The commission additionally questioned the use of the new securitization law.

“Kentucky Power’s request would alter the recovery mechanism for non-FAC eligible purchased power costs and is not an appropriate use of deferral accounting,” the order said. “The existence of securitization legislation does not preempt the commission’s broad authority related to regulatory assets and is not sufficient justification to defer expenses. In fact, securitization is only available for expenses for which deferral accounting has already been approved by the commission. Thus, it does not impact the commission’s decision on whether to grant deferrals.”

In a joint protest, the Kentucky Industrial Utility Customers and the Attorney General’s Office of Rate Intervention argued that Kentucky Power’s request was contrary to the FAC regulations and would preempt the six-month review of the clause — components of which both companies are protesting — and an administrative case investigating the FAC. The protest also posited that purchased power costs should be recovered through a base rate filing, rather than the FAC.

In an email to RTO Insider, Kentucky Power spokesperson Sarah Nusbaum said the company disagrees with the commission’s findings, arguing that purchasing power during Winter Storm Elliott was more affordable than a long-term contract and that the company’s decisions maintained reliability.

“Generation resources are selected based on least-cost principles, and it was less expensive to purchase energy when needed as compared to a long-term purchase power agreement,” Nusbaum said. “Regarding the penalty statute, we do respectfully disagree that the penalty statute is implicated here. We kept the lights on during a record storm and did not willfully violate any Kentucky law, regulation or KPSC order.”

Nusbaum said allowing the company to issue securitization bonds would have reduced carrying costs for the storm expenses and effectively reduced the interest rate compared with recovering those expenses through base rates. The company included securitization bonds in its June 29 base rate filing — along with other strategies for deferring the expenses — with the aim of reducing the immediate impact on ratepayers’ bills.

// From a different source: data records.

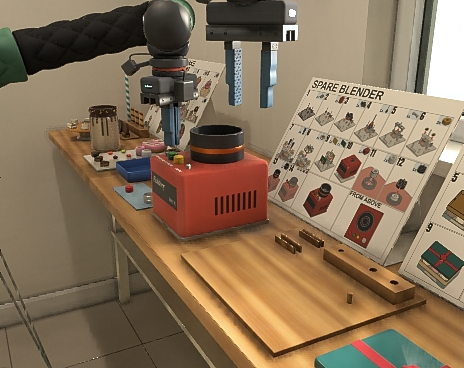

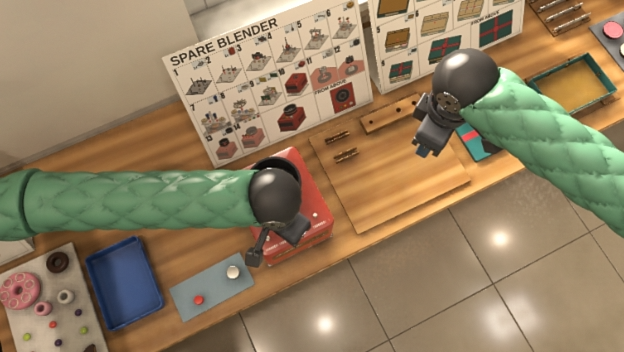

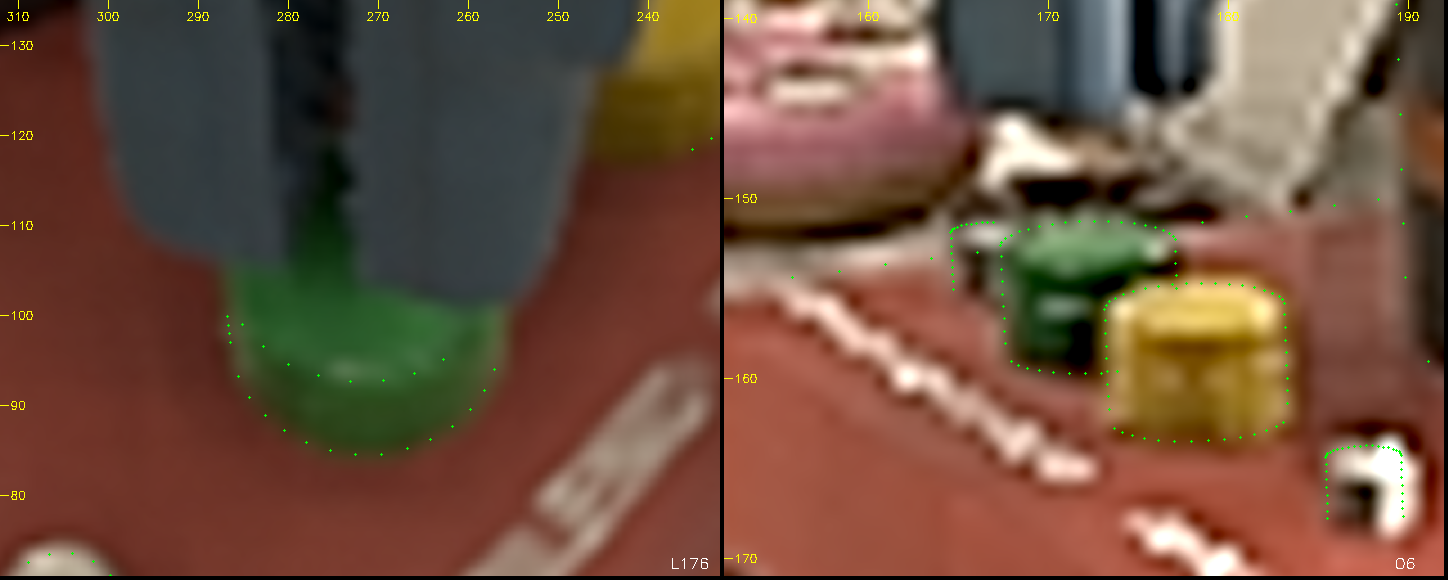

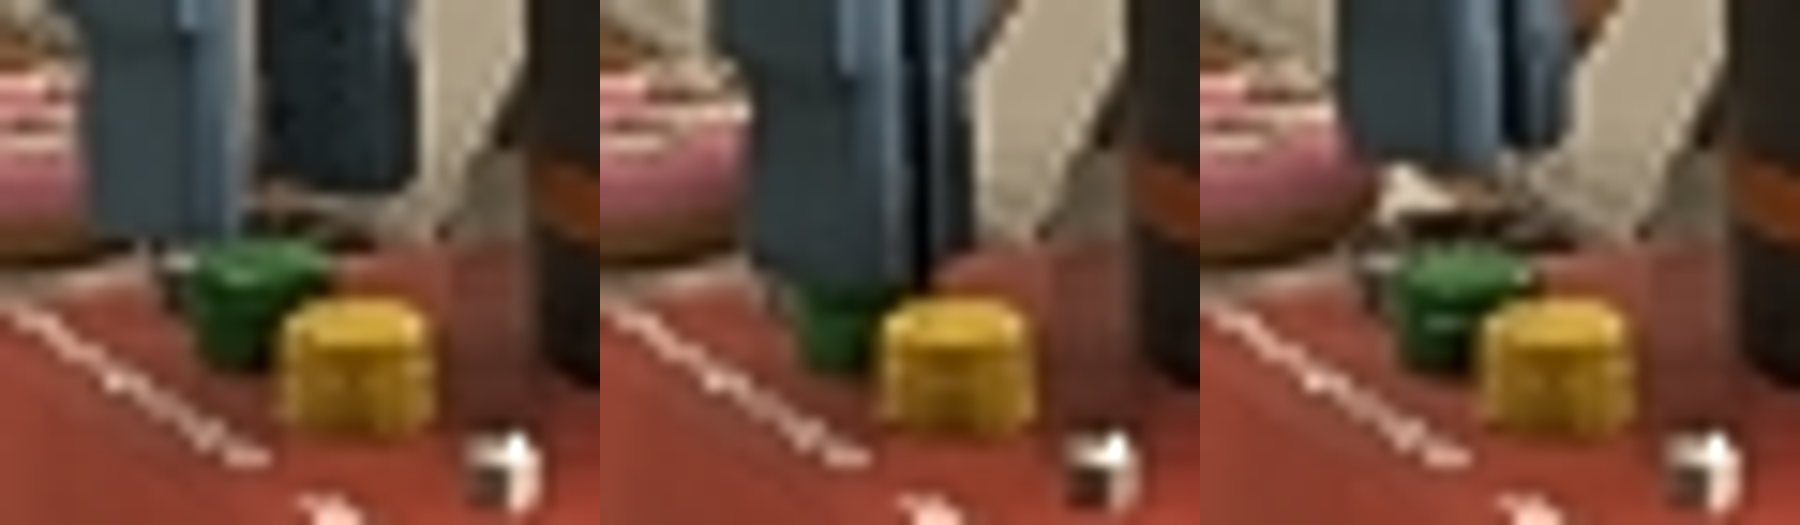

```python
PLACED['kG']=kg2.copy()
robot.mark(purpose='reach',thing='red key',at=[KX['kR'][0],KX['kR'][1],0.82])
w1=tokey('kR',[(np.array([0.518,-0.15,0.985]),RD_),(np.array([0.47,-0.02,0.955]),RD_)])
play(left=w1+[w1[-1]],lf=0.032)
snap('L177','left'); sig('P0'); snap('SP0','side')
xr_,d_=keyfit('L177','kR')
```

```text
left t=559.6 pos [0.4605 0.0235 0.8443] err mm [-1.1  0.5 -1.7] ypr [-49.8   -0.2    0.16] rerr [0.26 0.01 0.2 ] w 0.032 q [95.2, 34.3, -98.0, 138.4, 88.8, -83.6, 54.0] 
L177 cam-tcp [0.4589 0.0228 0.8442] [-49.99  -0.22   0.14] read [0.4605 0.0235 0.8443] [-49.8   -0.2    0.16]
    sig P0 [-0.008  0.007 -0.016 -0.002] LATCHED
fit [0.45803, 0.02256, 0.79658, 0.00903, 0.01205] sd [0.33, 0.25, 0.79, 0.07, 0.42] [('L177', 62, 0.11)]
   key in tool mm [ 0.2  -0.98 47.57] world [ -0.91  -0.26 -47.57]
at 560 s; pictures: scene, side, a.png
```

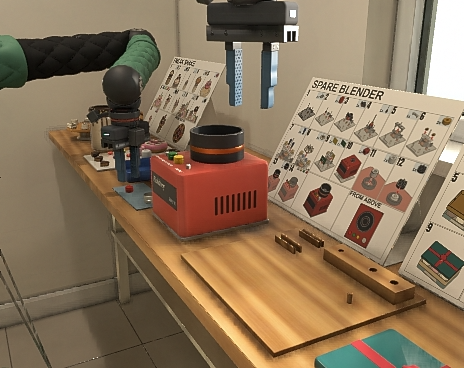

“Securitization was not the only method we used to reduce rate impact in this case,” Nusbaum said. “Kentucky Power is seeking a lower return-on-equity than was recommended by our expert witness, not proposing to increase depreciation rates, and extending the life of existing meters rather than replacing them with new meters. Additionally, several low-income benefits are proposed in this case, including an optional seasonal tariff to help reduce winter bills, an expansion of the company’s energy assistance program, and a solar garden program that directly benefits low-income customers.”

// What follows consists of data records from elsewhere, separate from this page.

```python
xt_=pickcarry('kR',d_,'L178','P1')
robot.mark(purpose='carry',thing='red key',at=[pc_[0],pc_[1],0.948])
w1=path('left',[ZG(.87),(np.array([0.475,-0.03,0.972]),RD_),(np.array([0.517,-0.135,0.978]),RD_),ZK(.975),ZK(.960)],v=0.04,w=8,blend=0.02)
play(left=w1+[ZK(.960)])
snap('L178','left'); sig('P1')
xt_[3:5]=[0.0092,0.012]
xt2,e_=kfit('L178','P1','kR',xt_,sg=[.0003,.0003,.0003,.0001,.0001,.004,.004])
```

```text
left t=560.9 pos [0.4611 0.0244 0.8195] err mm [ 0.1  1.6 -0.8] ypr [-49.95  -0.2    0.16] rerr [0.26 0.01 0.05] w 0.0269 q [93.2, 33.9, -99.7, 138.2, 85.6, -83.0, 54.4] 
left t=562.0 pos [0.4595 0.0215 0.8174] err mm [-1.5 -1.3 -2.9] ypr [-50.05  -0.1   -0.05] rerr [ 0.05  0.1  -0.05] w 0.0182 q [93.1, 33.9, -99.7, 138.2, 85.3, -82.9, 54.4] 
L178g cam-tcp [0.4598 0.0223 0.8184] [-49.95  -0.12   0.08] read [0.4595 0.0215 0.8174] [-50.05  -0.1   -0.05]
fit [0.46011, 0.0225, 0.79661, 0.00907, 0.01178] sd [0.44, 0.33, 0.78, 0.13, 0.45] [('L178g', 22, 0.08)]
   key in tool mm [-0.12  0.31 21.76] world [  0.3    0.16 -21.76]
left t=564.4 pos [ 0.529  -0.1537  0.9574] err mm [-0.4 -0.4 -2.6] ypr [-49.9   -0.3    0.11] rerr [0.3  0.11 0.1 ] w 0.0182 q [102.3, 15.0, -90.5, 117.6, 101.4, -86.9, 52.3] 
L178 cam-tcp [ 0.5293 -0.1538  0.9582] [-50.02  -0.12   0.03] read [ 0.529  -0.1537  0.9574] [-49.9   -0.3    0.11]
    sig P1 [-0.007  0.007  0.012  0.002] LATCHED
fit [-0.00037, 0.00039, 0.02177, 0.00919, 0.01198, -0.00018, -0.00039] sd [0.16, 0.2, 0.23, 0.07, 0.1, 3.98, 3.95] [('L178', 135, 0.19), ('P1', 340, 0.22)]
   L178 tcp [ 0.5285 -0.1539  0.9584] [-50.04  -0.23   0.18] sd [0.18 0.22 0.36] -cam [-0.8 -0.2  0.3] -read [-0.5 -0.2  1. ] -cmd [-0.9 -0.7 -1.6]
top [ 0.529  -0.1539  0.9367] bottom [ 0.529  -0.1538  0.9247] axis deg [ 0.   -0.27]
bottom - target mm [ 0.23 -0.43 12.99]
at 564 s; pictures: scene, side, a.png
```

Utilities in Several States Petition Commissions for Cost Recovery

Several other utilities also are seeking approval to recover costs for expenses related to Winter Storm Elliott.

AEP spokesperson Scott Blake said the Public Service Company of Oklahoma and Appalachian Power in Virginia and West Virginia have filed to recover fuel costs, as well as costs for CCR and ELG work and other storm work.

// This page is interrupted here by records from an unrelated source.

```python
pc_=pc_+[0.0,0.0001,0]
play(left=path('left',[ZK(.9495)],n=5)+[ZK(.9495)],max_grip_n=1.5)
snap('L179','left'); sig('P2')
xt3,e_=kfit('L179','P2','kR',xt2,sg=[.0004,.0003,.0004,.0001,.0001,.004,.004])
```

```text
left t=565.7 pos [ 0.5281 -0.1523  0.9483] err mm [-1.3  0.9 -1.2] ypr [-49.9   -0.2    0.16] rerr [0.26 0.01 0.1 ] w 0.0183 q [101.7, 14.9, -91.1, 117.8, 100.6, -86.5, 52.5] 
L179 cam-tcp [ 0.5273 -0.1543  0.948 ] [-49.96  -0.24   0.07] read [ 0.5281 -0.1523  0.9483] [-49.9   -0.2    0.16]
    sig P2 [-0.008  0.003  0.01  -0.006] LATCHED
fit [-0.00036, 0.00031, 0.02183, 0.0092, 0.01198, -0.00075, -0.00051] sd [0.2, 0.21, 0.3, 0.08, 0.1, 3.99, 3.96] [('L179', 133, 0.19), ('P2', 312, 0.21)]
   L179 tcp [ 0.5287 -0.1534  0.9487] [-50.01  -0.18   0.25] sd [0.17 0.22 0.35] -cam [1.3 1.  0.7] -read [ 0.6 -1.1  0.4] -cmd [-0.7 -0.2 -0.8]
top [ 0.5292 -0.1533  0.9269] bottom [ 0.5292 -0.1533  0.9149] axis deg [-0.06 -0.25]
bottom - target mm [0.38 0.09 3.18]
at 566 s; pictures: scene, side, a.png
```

In Kentucky, Kentucky Utilities and Louisville Gas and Electric received PSC approval for establishing a regulatory asset to recover costs related to a March 3 windstorm that caused nearly 400,000 customer outages. According to the utility’s filing, the storm resulted in around $83 million in operating, maintenance and capital costs. Total operating and maintenance costs are around $23.2 million, of which $7.8 million are included in base rates.

Though the filing sought to create a regulatory asset, it did not include securitization. The commission’s order found that the storm caused damage for which costs could not be reasonably anticipated.

“The commission finds that with regard to KU/LG&E’s request for authorization to establish deferral accounting for the repair and restoration of the Major Storm Event, the costs to repair the damaged assets are extraordinary and nonrecurring and could not have been reasonably anticipated or included in KU/LG&E’s planning,” the April 5 order said.